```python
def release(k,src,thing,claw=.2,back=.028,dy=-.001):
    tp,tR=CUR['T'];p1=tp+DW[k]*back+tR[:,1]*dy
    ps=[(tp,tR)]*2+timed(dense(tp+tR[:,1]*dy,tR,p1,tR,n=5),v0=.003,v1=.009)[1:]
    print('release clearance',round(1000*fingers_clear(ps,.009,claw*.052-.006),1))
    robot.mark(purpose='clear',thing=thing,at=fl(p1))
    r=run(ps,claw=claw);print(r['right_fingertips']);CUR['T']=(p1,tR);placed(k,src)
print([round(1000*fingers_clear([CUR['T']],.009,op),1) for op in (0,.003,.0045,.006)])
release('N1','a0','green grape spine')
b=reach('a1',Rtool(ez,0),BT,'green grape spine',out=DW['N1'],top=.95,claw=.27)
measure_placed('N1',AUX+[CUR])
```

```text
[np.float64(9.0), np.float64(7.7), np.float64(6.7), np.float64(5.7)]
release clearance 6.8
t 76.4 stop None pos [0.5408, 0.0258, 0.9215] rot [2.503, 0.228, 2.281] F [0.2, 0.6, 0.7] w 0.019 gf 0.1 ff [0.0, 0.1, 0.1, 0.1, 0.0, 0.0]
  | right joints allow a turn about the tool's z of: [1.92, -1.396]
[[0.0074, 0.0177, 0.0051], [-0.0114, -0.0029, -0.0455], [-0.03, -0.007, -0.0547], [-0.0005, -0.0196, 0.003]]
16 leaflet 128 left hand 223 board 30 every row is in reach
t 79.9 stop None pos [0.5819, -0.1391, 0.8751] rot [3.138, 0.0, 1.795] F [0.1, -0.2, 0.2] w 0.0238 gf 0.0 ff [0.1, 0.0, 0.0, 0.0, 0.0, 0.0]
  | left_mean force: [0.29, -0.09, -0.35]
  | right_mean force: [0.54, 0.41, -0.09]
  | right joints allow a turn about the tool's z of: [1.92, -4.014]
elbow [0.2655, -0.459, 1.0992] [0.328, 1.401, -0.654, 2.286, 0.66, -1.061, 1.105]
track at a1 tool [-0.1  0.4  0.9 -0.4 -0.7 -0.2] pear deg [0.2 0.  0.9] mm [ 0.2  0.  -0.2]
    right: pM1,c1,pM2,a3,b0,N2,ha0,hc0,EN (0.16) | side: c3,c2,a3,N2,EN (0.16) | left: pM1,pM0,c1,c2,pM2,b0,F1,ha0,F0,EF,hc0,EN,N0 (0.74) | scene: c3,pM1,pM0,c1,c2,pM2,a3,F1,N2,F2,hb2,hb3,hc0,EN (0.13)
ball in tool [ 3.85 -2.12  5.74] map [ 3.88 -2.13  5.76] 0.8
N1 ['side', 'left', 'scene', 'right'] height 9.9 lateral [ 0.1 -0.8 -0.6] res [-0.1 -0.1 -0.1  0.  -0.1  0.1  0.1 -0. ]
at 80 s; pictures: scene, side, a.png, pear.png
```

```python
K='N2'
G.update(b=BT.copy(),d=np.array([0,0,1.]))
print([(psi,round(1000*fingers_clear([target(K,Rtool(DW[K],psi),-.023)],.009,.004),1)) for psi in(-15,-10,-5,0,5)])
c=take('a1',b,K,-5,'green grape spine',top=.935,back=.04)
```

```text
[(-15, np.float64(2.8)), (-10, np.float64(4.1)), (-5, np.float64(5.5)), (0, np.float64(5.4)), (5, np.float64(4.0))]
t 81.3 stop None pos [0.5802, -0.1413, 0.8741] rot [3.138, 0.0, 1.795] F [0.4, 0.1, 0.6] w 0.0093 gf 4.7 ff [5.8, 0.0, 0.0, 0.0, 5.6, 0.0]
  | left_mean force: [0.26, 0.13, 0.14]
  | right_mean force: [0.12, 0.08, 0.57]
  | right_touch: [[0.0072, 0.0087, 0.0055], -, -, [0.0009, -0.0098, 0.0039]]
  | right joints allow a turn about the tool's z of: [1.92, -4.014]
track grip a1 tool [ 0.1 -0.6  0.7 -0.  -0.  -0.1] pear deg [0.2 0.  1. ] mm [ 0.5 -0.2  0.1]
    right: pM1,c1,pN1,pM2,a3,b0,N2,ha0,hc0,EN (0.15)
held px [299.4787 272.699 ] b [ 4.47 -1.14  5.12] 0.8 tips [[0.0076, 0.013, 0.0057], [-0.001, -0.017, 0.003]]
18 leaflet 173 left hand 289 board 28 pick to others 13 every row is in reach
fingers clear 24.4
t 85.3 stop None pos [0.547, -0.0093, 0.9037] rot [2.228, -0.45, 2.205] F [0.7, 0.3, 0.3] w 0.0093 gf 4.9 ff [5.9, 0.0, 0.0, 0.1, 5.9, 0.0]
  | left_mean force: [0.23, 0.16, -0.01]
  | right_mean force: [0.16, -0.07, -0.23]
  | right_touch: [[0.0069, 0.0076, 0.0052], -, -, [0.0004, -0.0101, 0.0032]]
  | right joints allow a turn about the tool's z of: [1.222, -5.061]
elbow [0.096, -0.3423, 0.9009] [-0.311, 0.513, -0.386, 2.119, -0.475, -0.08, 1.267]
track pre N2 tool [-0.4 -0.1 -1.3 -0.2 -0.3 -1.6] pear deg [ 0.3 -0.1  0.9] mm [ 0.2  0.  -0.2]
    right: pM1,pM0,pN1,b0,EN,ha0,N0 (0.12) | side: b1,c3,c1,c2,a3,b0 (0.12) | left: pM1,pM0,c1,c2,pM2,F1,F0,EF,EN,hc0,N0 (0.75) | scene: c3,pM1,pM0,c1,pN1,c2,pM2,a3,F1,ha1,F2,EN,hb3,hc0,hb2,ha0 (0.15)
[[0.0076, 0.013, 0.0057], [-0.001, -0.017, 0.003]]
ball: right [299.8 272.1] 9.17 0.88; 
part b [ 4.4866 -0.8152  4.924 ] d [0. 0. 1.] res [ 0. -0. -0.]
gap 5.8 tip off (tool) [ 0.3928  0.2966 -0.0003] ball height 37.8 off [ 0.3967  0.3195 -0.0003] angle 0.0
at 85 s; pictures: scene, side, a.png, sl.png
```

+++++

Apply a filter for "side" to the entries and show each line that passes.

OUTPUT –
    right: pM1,c1,pM2,a3,b0,N2,ha0,hc0,EN (0.16) | side: c3,c2,a3,N2,EN (0.16) | left: pM1,pM0,c1,c2,pM2,b0,F1,ha0,F0,EF,hc0,EN,N0 (0.74) | scene: c3,pM1,pM0,c1,c2,pM2,a3,F1,N2,F2,hb2,hb3,hc0,EN (0.13)
N1 ['side', 'left', 'scene', 'right'] height 9.9 lateral [ 0.1 -0.8 -0.6] res [-0.1 -0.1 -0.1  0.  -0.1  0.1  0.1 -0. ]
at 80 s; pictures: scene, side, a.png, pear.png
    right: pM1,pM0,pN1,b0,EN,ha0,N0 (0.12) | side: b1,c3,c1,c2,a3,b0 (0.12) | left: pM1,pM0,c1,c2,pM2,F1,F0,EF,EN,hc0,N0 (0.75) | scene: c3,pM1,pM0,c1,pN1,c2,pM2,a3,F1,ha1,F2,EN,hb3,hc0,hb2,ha0 (0.15)
at 85 s; pictures: scene, side, a.png, sl.png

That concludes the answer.